1 Sur ce thème on peut signaler un remarquable petit ouvrage signé Muriel Fabre-Magnan, professeur de droit à l’Université Paris 1 (Panthéon-Sorbonne).  Un beau pamphlet qui ne dit pas son nom et qui comporte de très belles pages « sur la lassitude, pour ne pas dire le dégoût à devoir expliquer pourquoi les êtres humains doivent être égaux en dignité, pourquoi il faut les traiter dignement, pourquoi tout ne doit pas pouvoir être vendu et acheté, ou encore pourquoi certaines choses sont et doivent rester sans prix. » Mme Fabre-Magnan ressuscite ic Georges Orwell (1903-1950) et sa novlangue. Orwell (Eric Arthur Blair) et son 1984 écrit en 1948 : « La liberté, c’est la liberté de dire que deux et deux et deux font quatre. Lorsque cela est accordé, le reste suit. »

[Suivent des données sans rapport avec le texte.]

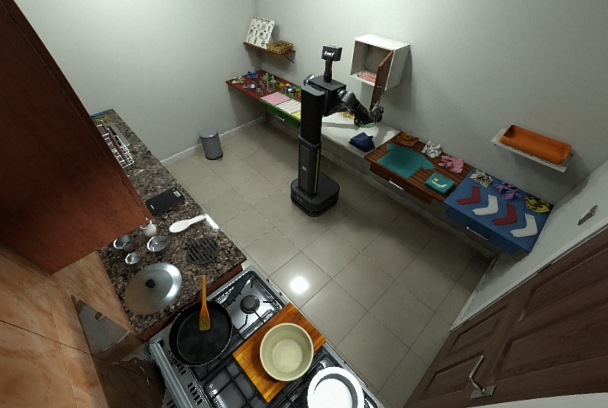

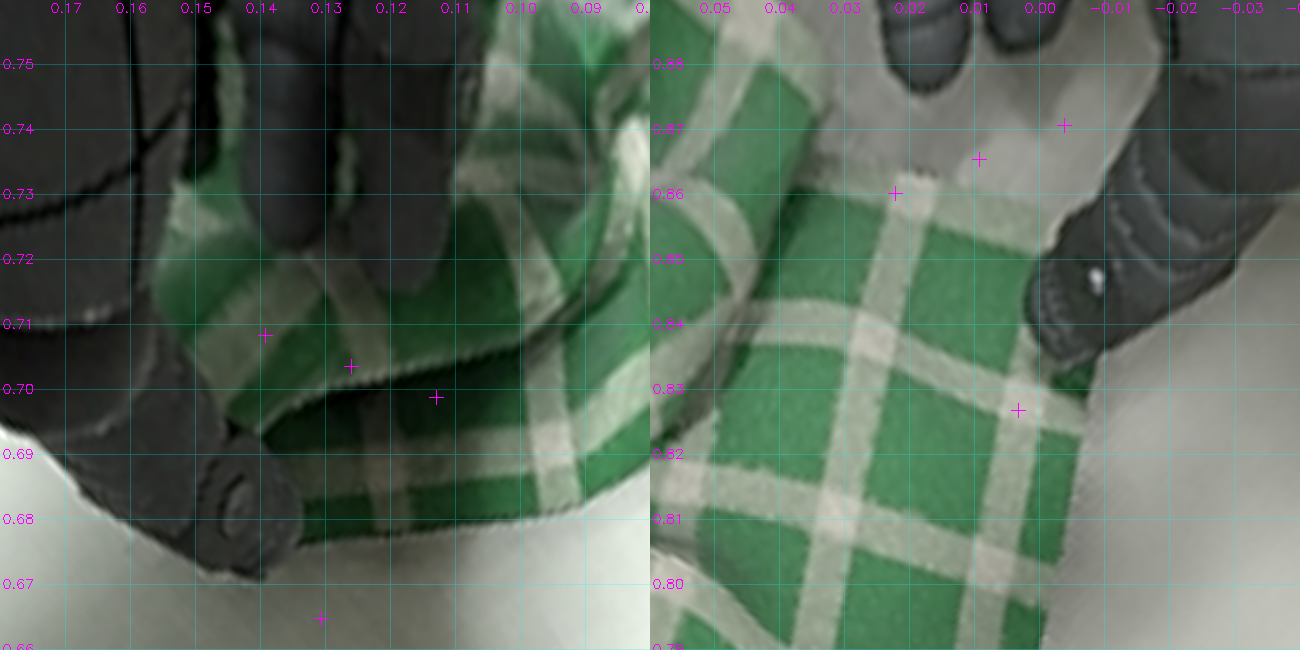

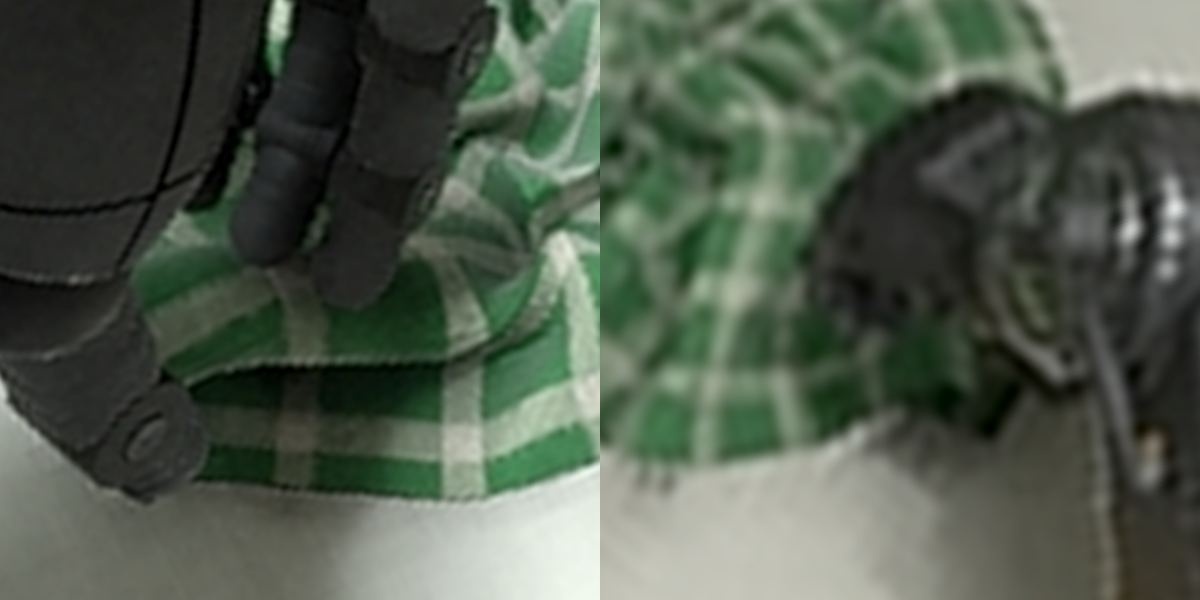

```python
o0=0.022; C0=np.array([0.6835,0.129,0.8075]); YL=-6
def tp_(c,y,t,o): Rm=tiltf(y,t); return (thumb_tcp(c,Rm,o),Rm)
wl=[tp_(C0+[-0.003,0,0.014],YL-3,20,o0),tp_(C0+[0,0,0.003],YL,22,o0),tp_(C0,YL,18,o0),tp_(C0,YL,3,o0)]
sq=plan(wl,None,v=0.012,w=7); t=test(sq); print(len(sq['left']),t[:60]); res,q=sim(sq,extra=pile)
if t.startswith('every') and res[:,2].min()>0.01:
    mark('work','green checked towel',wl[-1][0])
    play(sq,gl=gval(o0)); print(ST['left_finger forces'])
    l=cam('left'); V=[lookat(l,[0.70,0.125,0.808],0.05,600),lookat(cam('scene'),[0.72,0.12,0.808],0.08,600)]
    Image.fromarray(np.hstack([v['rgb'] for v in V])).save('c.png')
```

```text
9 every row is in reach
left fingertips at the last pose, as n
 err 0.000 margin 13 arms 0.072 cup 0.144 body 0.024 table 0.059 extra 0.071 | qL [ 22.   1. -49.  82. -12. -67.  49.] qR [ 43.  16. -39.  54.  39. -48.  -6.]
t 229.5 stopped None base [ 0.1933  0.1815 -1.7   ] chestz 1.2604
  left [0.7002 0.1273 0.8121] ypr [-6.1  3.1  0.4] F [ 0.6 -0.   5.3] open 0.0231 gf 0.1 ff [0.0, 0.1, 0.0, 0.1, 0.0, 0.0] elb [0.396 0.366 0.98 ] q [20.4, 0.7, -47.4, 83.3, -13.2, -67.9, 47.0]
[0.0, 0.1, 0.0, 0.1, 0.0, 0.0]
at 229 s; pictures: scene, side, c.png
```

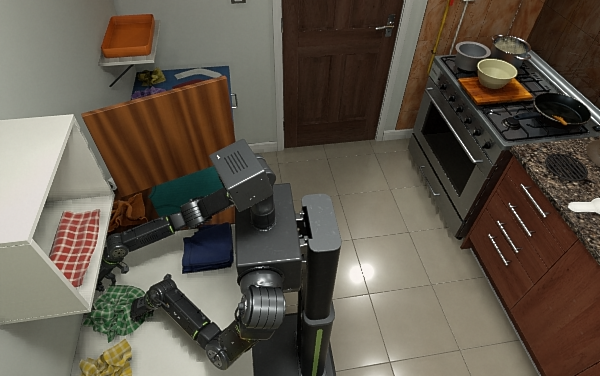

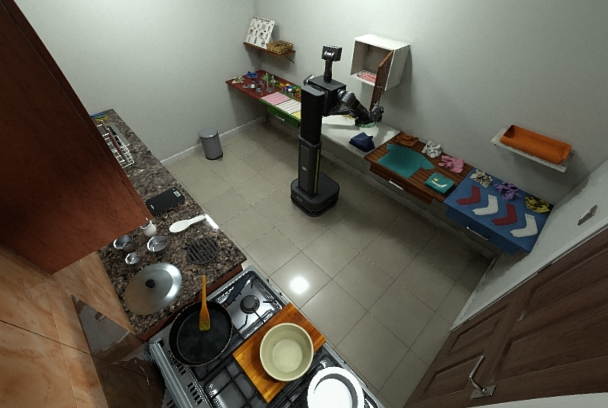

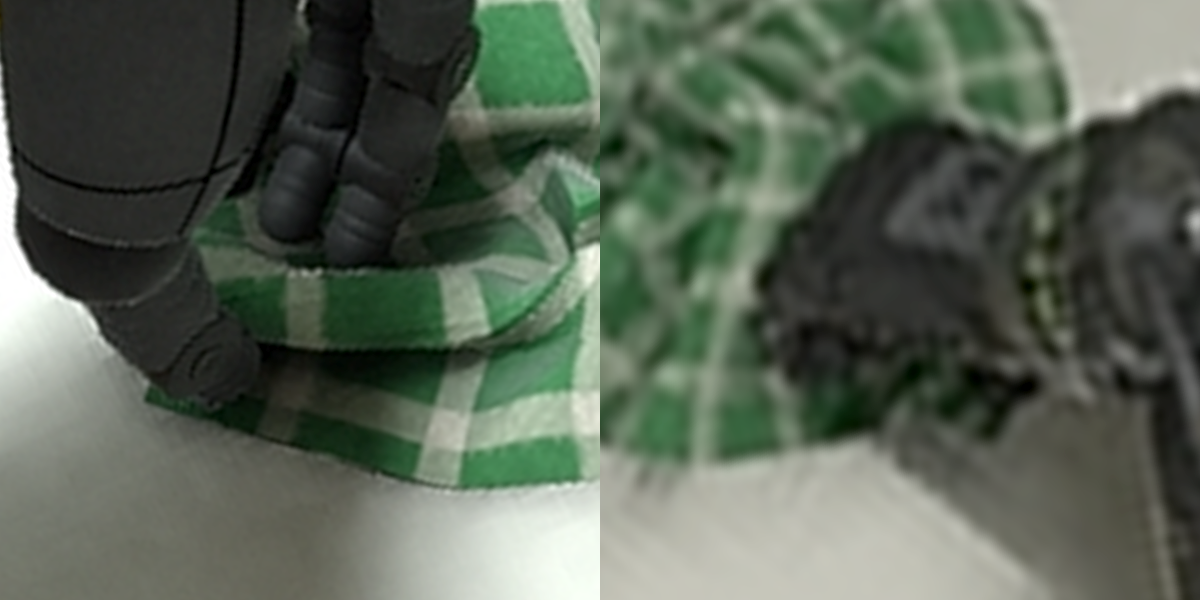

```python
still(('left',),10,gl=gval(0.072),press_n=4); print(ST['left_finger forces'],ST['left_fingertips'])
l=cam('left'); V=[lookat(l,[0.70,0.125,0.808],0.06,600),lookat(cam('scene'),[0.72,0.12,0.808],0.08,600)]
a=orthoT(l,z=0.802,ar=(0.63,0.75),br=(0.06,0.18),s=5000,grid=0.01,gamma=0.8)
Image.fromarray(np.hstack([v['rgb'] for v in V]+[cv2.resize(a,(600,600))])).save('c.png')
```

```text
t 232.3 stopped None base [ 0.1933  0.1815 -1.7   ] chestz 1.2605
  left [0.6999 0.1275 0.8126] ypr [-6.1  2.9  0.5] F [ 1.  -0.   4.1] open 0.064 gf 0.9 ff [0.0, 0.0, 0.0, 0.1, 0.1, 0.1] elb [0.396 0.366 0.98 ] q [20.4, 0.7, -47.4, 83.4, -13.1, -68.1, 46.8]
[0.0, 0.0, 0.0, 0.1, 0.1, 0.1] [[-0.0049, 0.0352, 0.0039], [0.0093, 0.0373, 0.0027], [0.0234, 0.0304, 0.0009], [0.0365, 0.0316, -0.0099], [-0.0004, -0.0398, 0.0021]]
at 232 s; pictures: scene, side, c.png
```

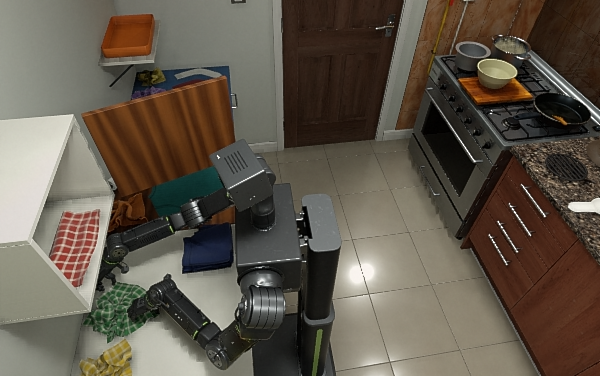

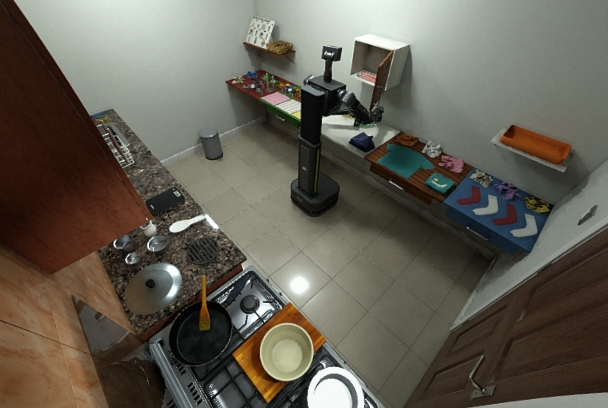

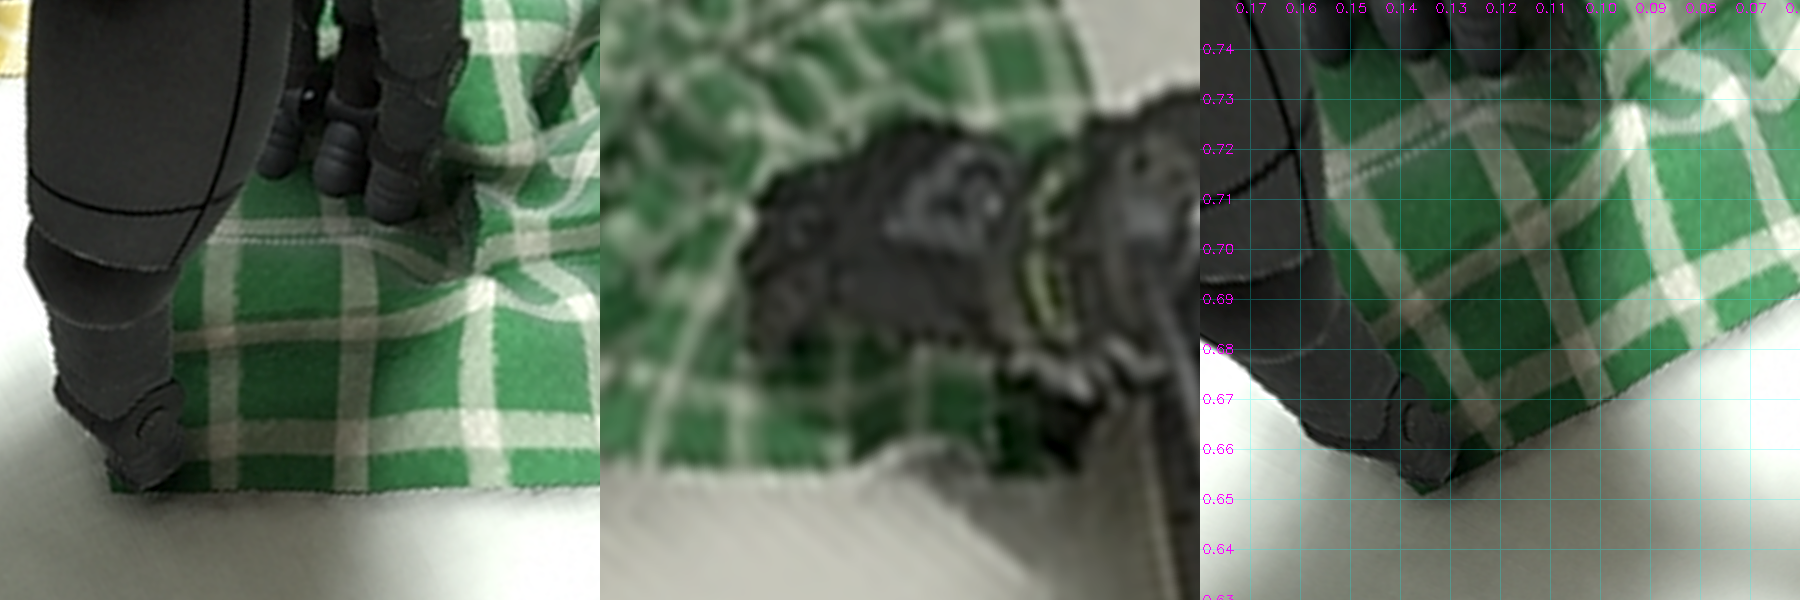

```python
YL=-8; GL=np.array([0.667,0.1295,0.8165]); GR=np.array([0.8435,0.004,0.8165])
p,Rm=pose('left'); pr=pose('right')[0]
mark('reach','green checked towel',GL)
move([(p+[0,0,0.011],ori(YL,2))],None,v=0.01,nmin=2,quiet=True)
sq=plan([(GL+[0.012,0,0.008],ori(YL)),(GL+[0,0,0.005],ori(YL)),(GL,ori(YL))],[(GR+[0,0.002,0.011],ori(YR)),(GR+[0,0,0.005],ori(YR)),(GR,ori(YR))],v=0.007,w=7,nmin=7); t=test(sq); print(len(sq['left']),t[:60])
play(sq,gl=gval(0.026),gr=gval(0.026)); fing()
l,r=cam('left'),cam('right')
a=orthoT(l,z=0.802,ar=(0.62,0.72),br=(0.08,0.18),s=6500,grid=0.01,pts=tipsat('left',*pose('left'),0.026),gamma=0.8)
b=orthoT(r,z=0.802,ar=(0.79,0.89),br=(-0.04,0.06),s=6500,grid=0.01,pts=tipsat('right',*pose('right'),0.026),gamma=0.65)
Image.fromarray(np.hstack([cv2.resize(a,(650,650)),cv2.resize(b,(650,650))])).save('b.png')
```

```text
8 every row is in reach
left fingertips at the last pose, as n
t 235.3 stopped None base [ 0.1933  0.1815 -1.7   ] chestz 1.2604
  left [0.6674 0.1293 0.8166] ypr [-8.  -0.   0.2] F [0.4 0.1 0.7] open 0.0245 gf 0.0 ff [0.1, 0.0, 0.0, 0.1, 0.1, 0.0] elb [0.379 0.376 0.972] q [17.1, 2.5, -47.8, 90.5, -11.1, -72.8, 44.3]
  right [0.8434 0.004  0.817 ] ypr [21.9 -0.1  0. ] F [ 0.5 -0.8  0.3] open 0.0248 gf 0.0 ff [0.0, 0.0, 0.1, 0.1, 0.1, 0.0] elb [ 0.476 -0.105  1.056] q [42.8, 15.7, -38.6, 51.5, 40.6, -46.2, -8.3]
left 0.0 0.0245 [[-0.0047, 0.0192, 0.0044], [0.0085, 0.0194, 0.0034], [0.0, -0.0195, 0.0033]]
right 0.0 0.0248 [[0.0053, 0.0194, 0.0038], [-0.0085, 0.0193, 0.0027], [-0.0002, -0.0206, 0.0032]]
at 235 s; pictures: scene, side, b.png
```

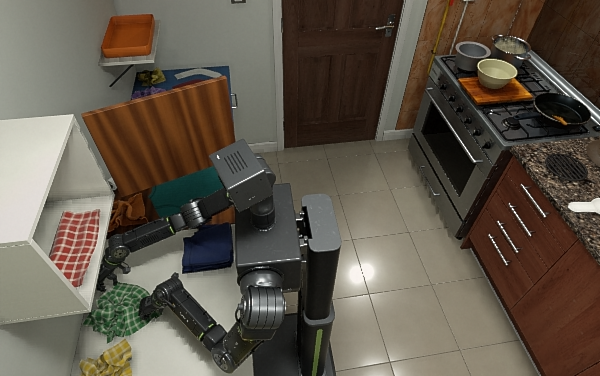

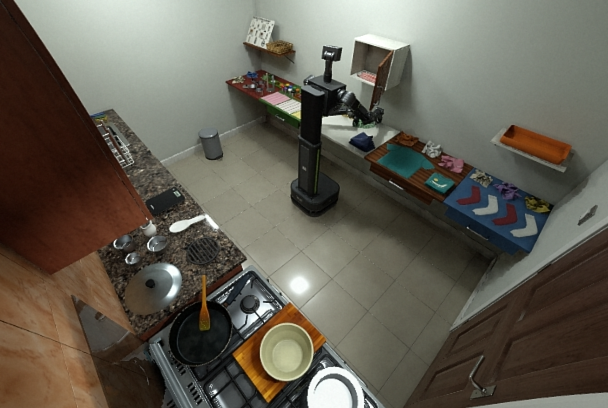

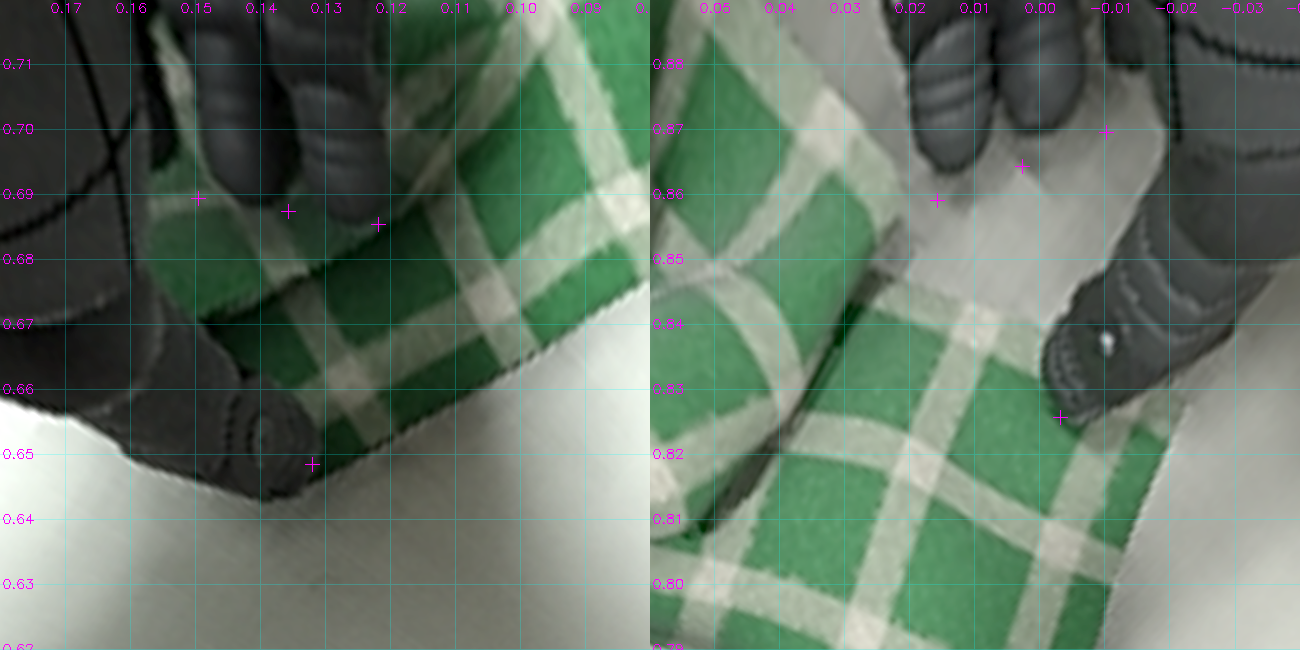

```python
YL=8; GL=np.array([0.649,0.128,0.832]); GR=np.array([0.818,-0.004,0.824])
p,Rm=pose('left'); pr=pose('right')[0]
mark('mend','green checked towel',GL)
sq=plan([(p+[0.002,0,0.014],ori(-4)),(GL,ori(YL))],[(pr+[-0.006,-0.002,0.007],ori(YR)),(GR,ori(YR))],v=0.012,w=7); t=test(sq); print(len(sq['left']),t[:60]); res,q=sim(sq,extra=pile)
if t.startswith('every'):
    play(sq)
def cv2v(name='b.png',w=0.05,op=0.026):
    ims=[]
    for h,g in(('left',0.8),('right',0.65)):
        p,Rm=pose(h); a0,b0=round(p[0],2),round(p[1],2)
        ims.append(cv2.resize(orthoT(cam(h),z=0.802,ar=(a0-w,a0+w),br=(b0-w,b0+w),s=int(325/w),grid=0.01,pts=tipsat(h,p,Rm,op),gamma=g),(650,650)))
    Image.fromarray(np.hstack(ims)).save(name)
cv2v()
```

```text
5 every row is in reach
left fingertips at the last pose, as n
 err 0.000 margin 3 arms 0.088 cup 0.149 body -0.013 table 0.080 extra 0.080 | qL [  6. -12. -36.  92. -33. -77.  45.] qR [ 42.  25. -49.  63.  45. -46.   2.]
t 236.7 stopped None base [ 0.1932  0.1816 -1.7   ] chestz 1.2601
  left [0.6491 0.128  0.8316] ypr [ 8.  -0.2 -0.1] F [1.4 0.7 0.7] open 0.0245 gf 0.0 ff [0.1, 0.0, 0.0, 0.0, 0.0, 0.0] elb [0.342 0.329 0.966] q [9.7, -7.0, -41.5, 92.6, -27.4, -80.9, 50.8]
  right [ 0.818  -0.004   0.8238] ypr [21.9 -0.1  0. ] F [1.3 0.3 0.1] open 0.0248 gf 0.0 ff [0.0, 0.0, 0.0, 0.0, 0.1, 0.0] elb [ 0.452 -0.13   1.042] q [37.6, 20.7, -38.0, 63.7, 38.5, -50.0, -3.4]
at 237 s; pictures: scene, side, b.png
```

Quatrième de couverture (désormais dénommé « le mot de l’éditeur ») de « La gestation pour autrui, fictions et réalités » :

« La gestation pour autrui donne lieu à des proclamations passionnées et affectives, où il est question d´amour et de don, de bonnes intentions qui seraient donc inattaquables. Elle touche cependant à des enjeux trop fondamentaux pour qu´on puisse se résigner à la voir traitée à coup de slogans et de joutes médiatiques. Une argumentation rationnelle et cohérente s´impose. De nombreux intérêts individuels sont en jeu, dont celui de l´enfant, le plus vulnérable. Il y va aussi du type de société que l´on construit.  La gestation pour autrui est pratiquée depuis plusieurs années dans quelques pays. Ce livre décrit de façon concrète la réalité de sa mise en oeuvre, en particulier en droit américain. Il donne à voir l´étendue de l´emprise consentie par la mère porteuse sur son corps et sa vie intime, les droits et libertés fondamentales auxquels elle renonce au profit du couple commanditaire, la modification juridique de la notion de filiation à laquelle elle conduit, ou encore les nouveaux rapports de classe qu´elle introduit.  Le tableau ainsi dessiné par des cas bien concrets permet à chacun de regarder la réalité en face.  On ne pourra pas dire qu´on ne savait pas. Une simple description fait parfois un pamphlet. »

 

2 L’avis n°90 avait été adopté à l’unanimité des membres du CCNE moins une abstention.